Wednesday, February 8, 2012

Goodbye Zumba! (For Now)

Today I made a gut wrenching decision. I'm letting Zumba go, at least for now, until I feel my pelvic malalignment issues have been permanently corrected. Up until I attended a couple of classes last week my pelvis/IT band has been feeling pretty good with only some slight aching. After attending the classes (regular studio classes) I began having increased pain to the point that I had to start sitting out some songs on the second day. Even now I have some issues with mild pain and tightness when I first start running even when running at a pace slower than my normal training pace of about 12-13 minutes/mile. My next half marathon is just over two weeks away, so I think that it is the smart move to stop Zumba now and allow as much recovery (between runs) as possible.It seems that the Aqua Zumba isn't causing me any problems, other than sore arms because I use swim gloves for more resistance, so I'll be staying with that. Luckily summer is headed our way in a few months so I'll be able to attend classes at the outdoor pool over the summer...woohoo!

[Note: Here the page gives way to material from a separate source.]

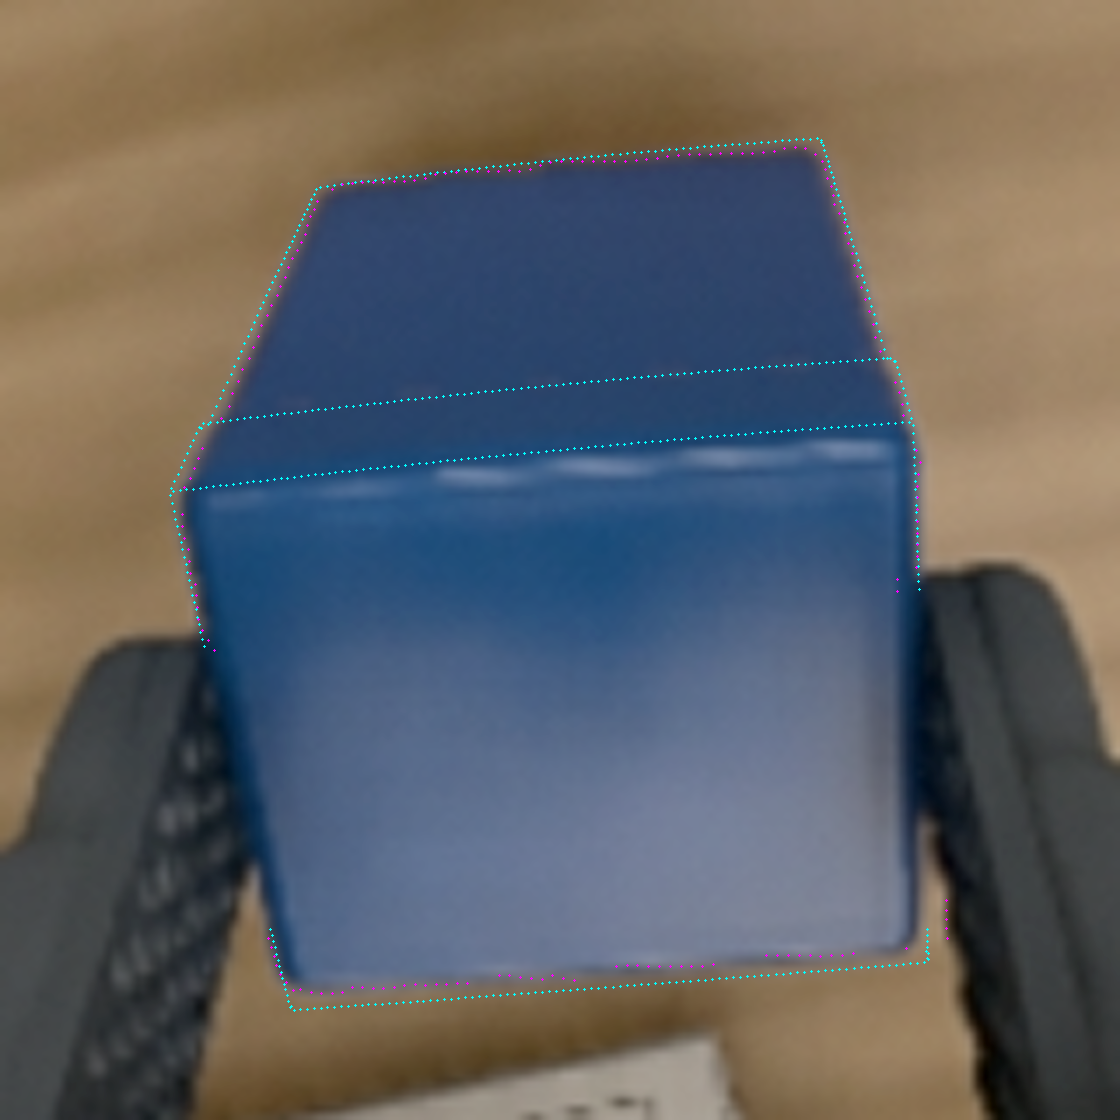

So, what will I replace it with? Well, I should start training on the bike for the sprint duathlon in May. I still need to replace the MTB tires for semi slicks and my bike needs a serious tune up (it doesn't help that it's a cheap WalMart bike). I'm just not ready to fork over big bucks for a road bike...that won't happen until I find out how much I enjoy/or not enjoy riding. We have an elliptical but to tell the truth, I hate it. First of all my quads burn so bad within 10 minutes or so and well, I don't have the patience to stay on it...I think it's actually worse than the "dreadmill."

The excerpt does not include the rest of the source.